Shortbread, etc.

Inspired by a trip to Penzeys yesterday, I made lavender shortbread tonight. I modified a Smitten Kitchen recipe, mainly just by adding the lavender. Although I apparently wasn’t paying close enough attention because when I got to the “put dough in pan” step, I thought, “Huh. This is a really wet dough.” Upon rechecking the recipe, I realized I had doubled the butter by mistake. So I doubled the rest of the recipe and added a tablespoon of lavender.

Blog author’s past, singular, experience of lavender shortbread here. Please note that I was a thin, crisp iteration of shortbread, with a delicate, dare I say, teasing aroma of lavender.

So I got to the dough-in-pan step again. And I tasted the dough. Which tasted at first like a sweet, strong lavender and then punched me in the mouth with camphor. Blech. In an effort to be thrifty with my butter though, I looked for salvation. Yes, I doubled the recipe again and added the new batch to to lavender-toxic batch. Luckily, that brought the lavender down to non-hazardous levels. For anyone keeping track at home, I now have a quadrupled shortbread in the works.

Is there anything wrong with baking an enter cookie sheet of lavender? I don’t mean I had enough pieces to fill a cookie sheet for baking, I mean the pan was spread edge to edge with shortbread dough.

Me again. Is shortbread a dough or a batter? And should it be over an inch thick on the pan?

I baked the entire thing for 45 minutes, then cut it up into pieces to bake for an additional 15 minutes. The flavor is good, but I’m thinking I need to work on my shortbread wrangling if I’m going to produce something more attractive than this:


Why yes, I did enjoy a piece.

As you can see, it’s not the prettiest looking cookie. But the taste is good, which is nice, since I’ll be eating it for about a month. It has a fine crumb, but the appropriately dense, flaky texture I fancy in a shortbread.

I can safely rest on my pedestal. Those lumps didn’t stand a chance of touching me.

I’m also thinking these would do very well in a gluten-free recipe. There’s no rising and you need about a metric ton of butter, meaning some of the less desirable flavors associated with the many forms of GF flour should be masked. The plain shortbread recipe is also very easy to tweak, just maybe start with less than a tablespoon of another flavor.

I made a few other goodies today: pretzels(a fav for Himself and I), kale with apricots, and a potentially/truly bad fudge. I had some coconut milk that had been sitting in the fridge for a little too long, so I found a coconut milk fudge recipe.

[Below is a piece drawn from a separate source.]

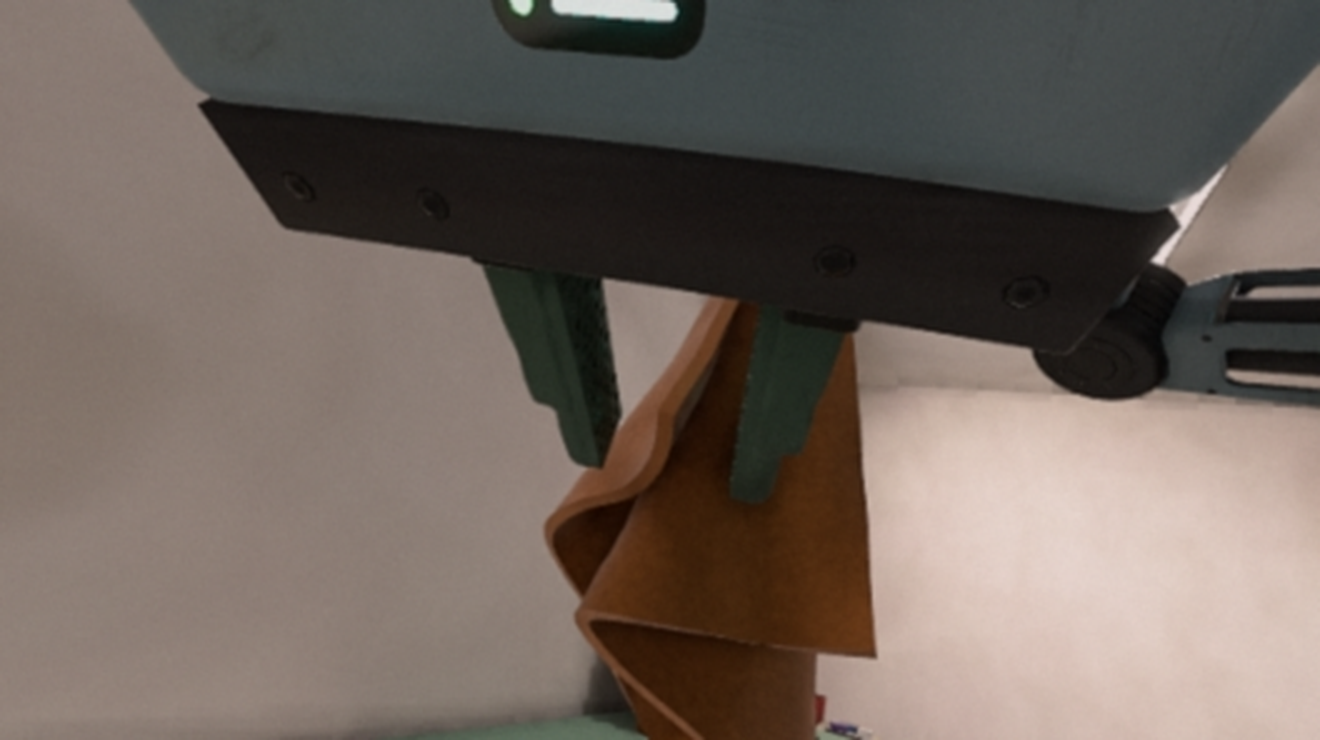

Lacking condensed milk, I used cream, agave nectar and peanut butter, then thought it wasn’t very sweet, so I poured salted caramel on top. And I may have burned the caramel.

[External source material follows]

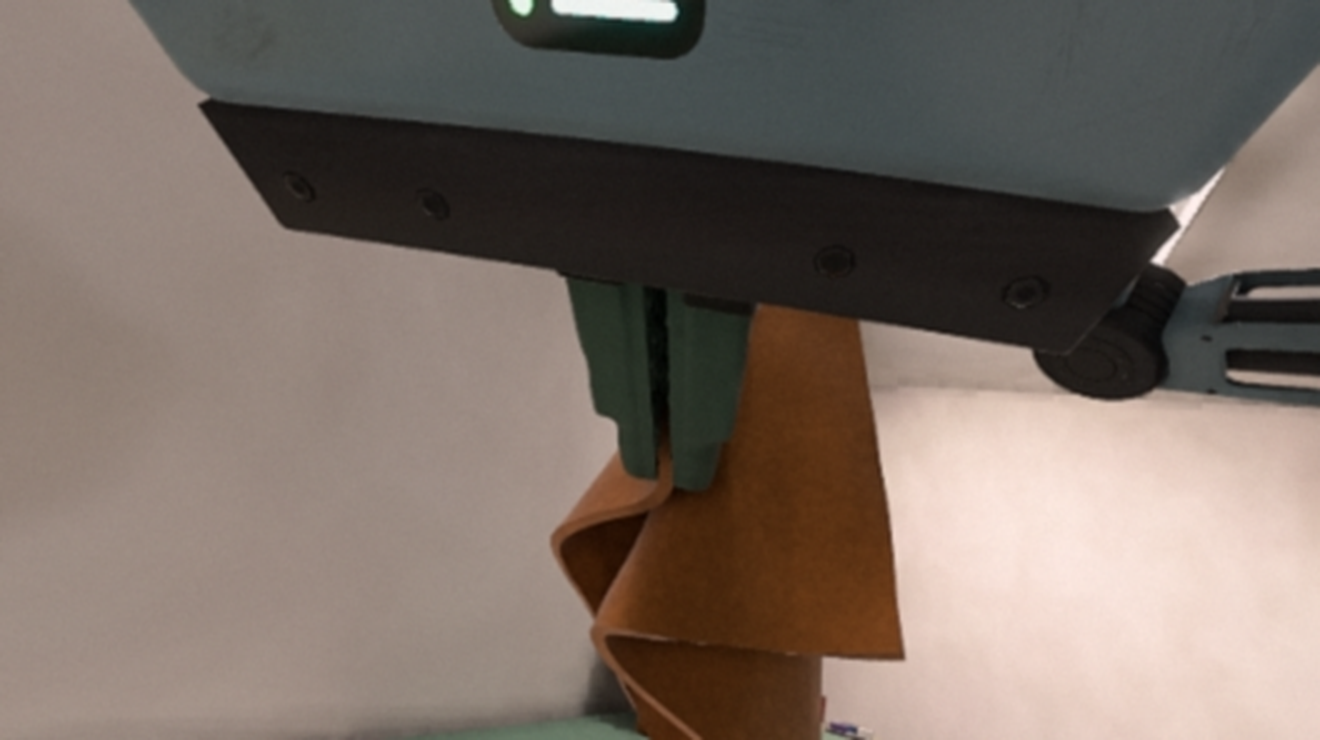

All of these details and information are (I’m now realizing) a long-winded way of saying some days in the kitchen are more adventurous than others. I hadn’t spent a solid afternoon/evening cooking or baking in a while, since the rental house kitchen is teeny. But I was in need of the kind of therapy that produces a minor backache and week’s worth of food/month’s worth of shortbread. I got my therapy, we got a good dinner, and hopefully I won’t poison us with that fudge.

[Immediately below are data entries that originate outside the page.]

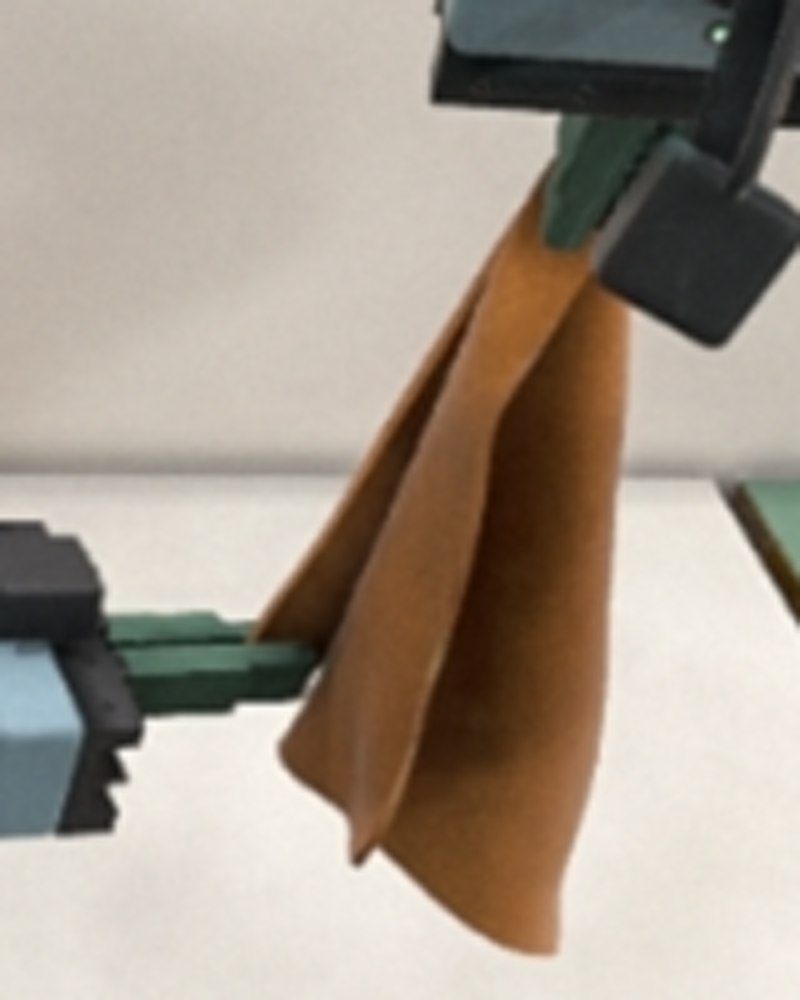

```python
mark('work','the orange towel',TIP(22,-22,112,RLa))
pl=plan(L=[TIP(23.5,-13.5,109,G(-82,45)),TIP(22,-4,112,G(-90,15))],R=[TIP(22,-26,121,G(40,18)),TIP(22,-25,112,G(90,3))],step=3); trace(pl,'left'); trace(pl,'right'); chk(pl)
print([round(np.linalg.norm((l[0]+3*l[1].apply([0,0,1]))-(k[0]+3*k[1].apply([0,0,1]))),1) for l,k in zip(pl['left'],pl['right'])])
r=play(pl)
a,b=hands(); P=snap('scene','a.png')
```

Last thing: My all-time favorite cookbook is Appetite, by Nigel Slater. He’s a wonderfully British home cook who has an amazing voice for food and cooking. He’s so encouraging that reading his recipes are like having your kindergarten teacher showing you how to cook, as in you can do no wrong and will almost certainly receive a gold star, even if you make something inedible, because hey, we’re learning, right? He is a cook clearly familiar with adventurous (read: unsuccessful) cooking days and pushes the reader to have them too. Ultimately, if you make bad food, you can probably get takeout or make a peanut butter sandwich. Therefore, take chances and have fun. This concept is not rocket surgery. But it’s very comforting.